In southern hospitals as well as parts of California and Oregon, 20% to more than 50% of hospital patients are being treated for COVID, according to an NPR analysis.

Gammon is a truck driver in rural Lascassas, middle Tennessee, who said he listens to a lot of conservative radios. Daily rants downplaying the pandemic and advocating personal freedom were enough to deter him from getting the vaccine.

Gammon said he was not an “anti-vaccine”. And he said he strongly believes in the COVID vaccine now. He’s also grateful that he hasn’t made anyone else so sick that he’s in an intensive care unit like him.

“Before you say no, get a second opinion,” he advised people who think like he did before being hospitalized. “Just saying ‘no’ is irresponsible. Because it might not necessarily affect you. What if it affects your spouse? Or your child? You wouldn’t want that. You sure wouldn’t want that on your heart.

Gammon’s lungs are too damaged by COVID for a ventilator. It is on the ECMO last resort life support, which stands for extracorporeal membrane oxygenation. Unlike previous generations of resuscitation, people on ECMO can be fully conscious, can talk to loved ones (or even reporters), and can even get around with the help of a team of nurses and technicians.

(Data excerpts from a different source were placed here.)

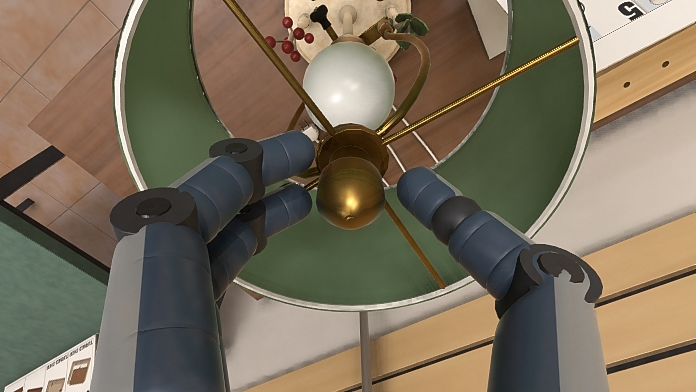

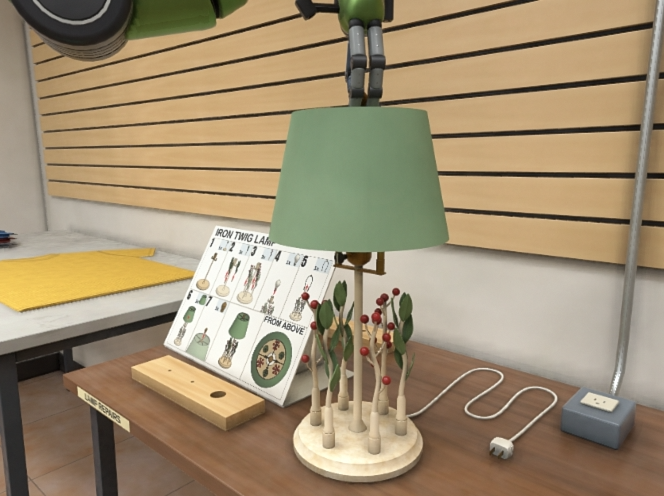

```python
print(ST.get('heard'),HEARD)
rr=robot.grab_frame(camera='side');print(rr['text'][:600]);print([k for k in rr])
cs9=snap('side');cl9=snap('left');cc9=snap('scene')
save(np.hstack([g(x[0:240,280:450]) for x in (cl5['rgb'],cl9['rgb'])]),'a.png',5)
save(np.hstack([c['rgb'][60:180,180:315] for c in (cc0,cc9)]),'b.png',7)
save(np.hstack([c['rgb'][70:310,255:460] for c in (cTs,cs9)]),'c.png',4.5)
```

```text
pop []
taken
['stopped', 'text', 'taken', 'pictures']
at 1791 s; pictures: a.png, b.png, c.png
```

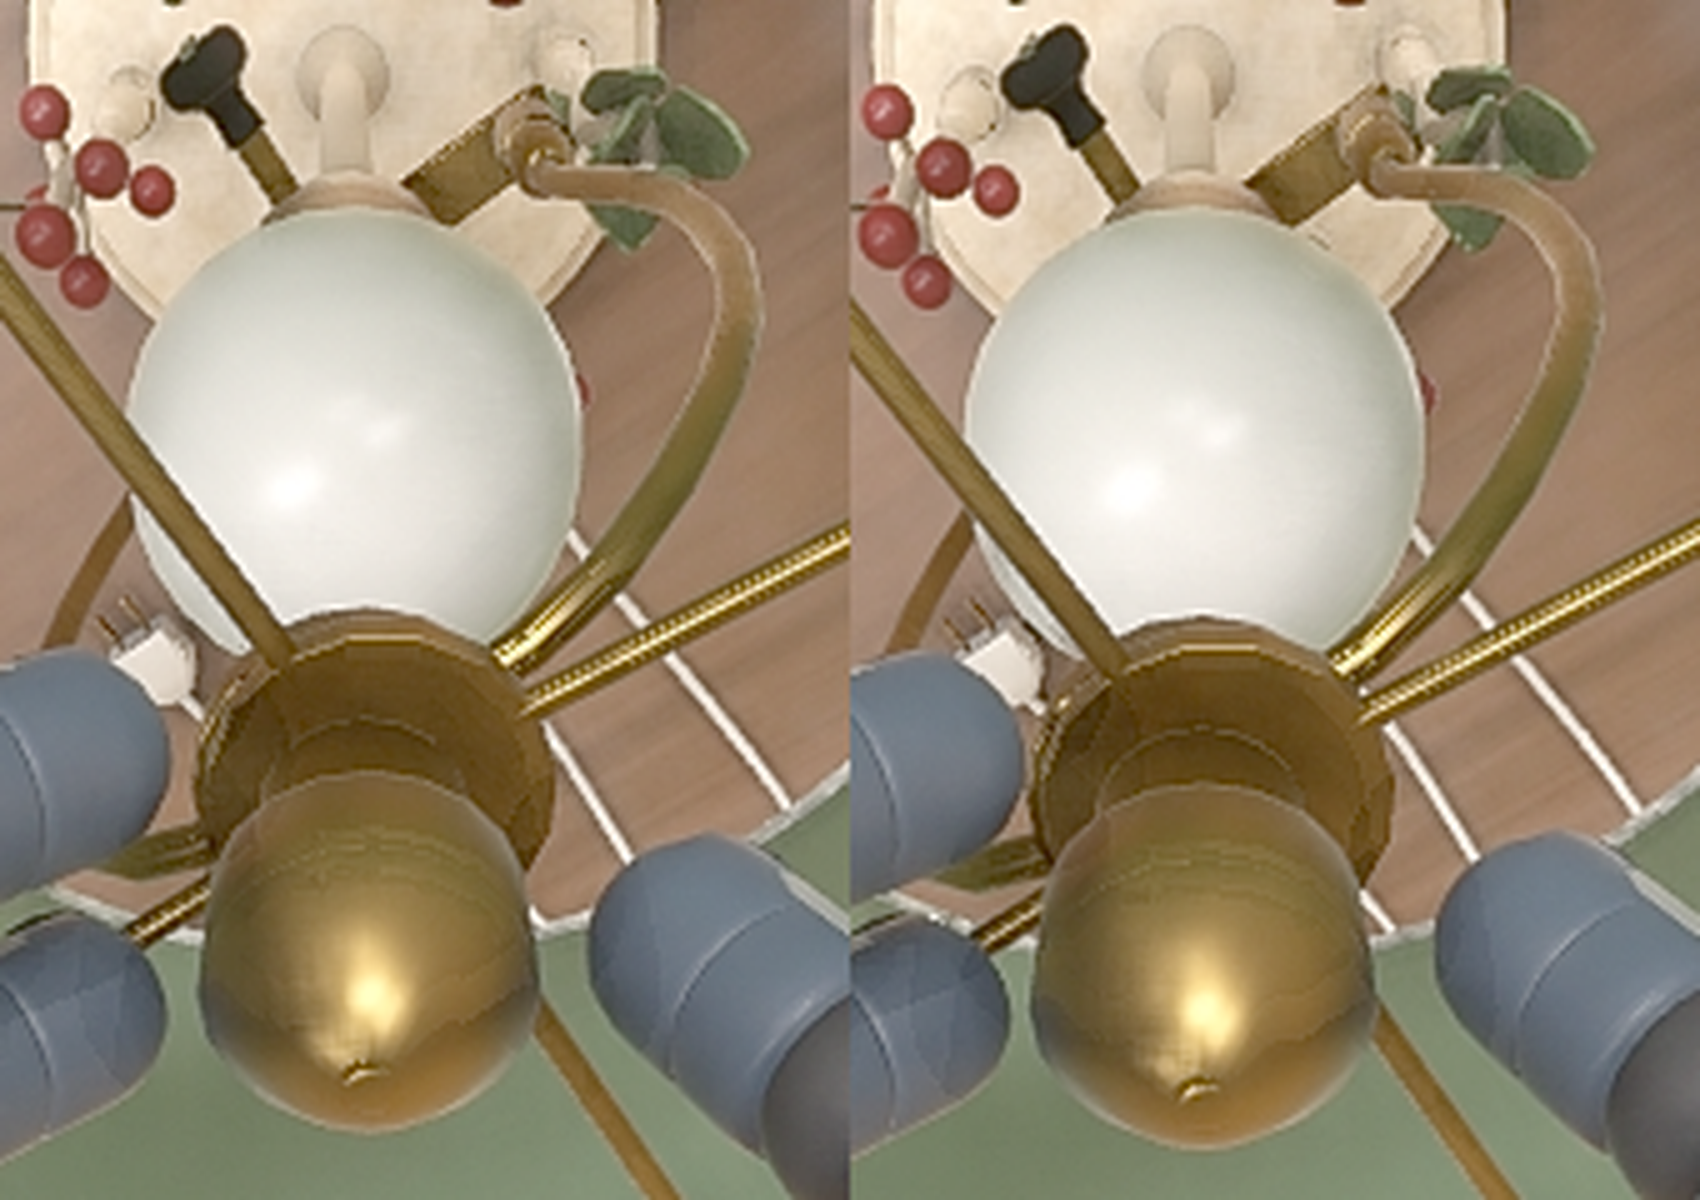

But it’s an intense treatment, with a machine that does the work of both the heart and the lungs. Thick tubes come out of a hole in Gammon’s neck and pump all of his blood through the ECMO machine to be oxygenated, then back into his body through other tubes. A mask on his nose forces air into his lungs because they have time to heal.

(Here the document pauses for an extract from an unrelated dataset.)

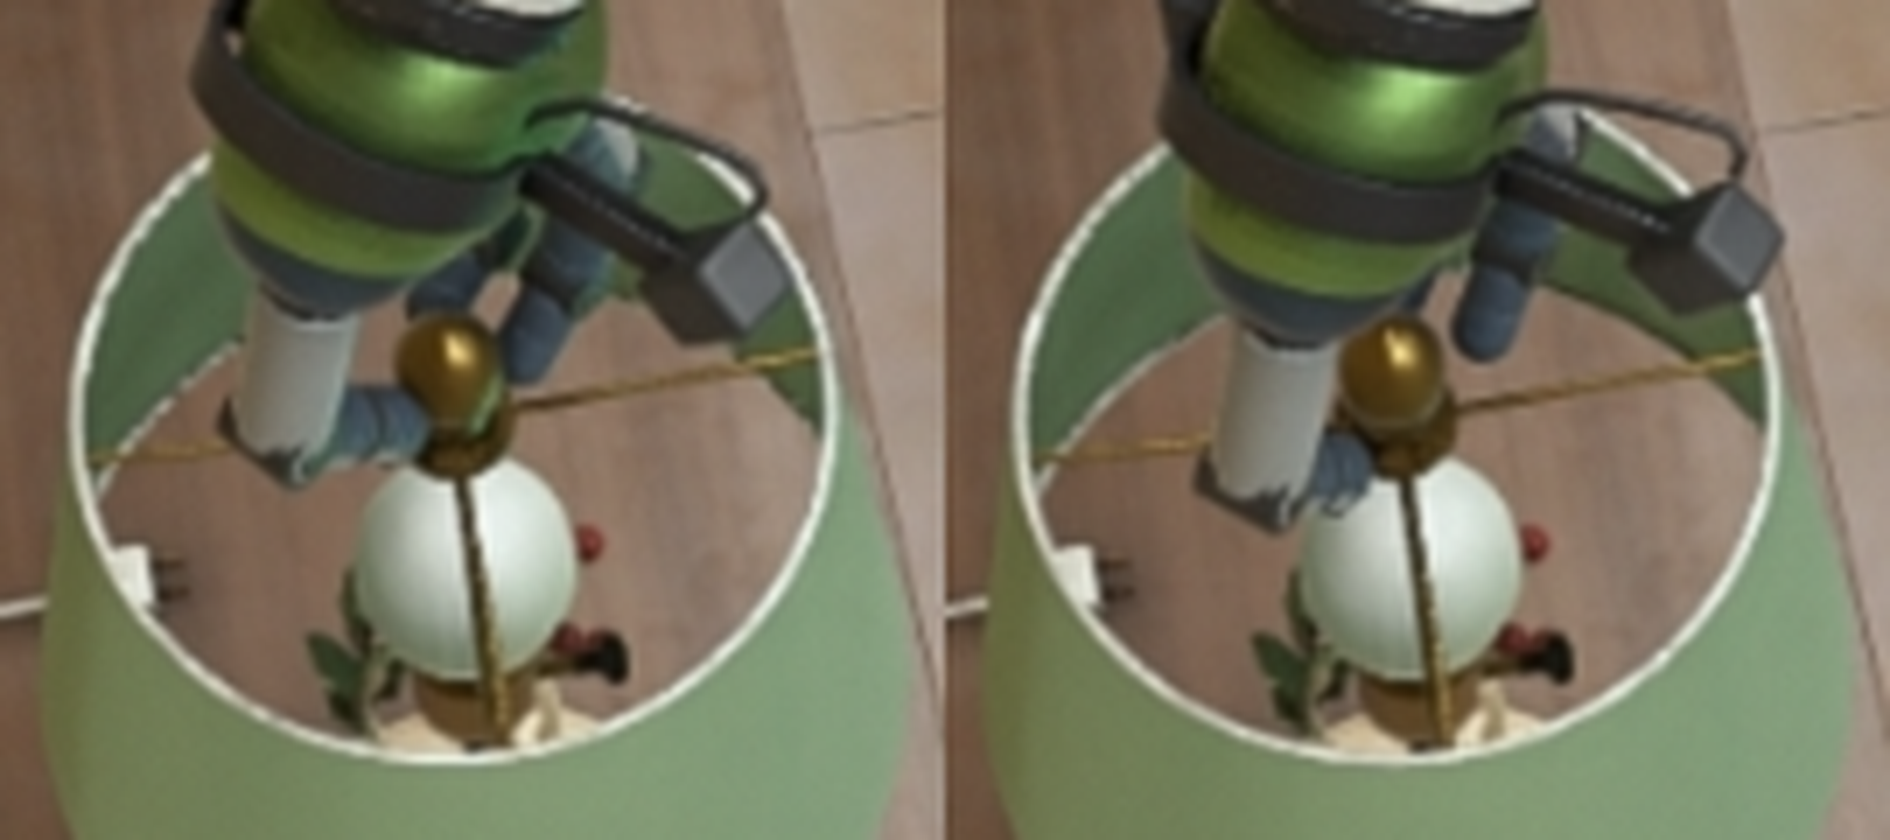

Even for patients who survive ECMO, many face months of rehabilitation or even permanent disability or dependence on oxygen.

This Saint Thomas West intensive care unit only treats COVID patients, and that data point should be convincing enough for people who are resistant to vaccines, ICU nurse Angie Gicewicz said.

“We don’t have people in the hospital who have horrible reactions to the vaccine,” she noted.

If all of the patients in that room could speak – and some can’t because they are sedated on ventilators – Gicewicz said they would tell people to learn from their mistakes. She told the story of an elderly woman who was admitted in recent weeks and spent her days in isolation to control the infection.

Gicewicz said she would wave nurses to her sealed room, desperate to find someone to talk to. “The first day I took care of her she said, ‘I guess I should have taken this vaccine.’ I said, ‘Well, yeah honey, probably. But we are where we are now, and doing what we can for you. “

This woman, like so many others who did not take the vaccine, never recovered, Gicewicz said. She died at this hospital, which recorded on average more than one death from COVID each day during the month of August.

This story is part of a partnership that includes Nashville Public Radio, NPR and KHN.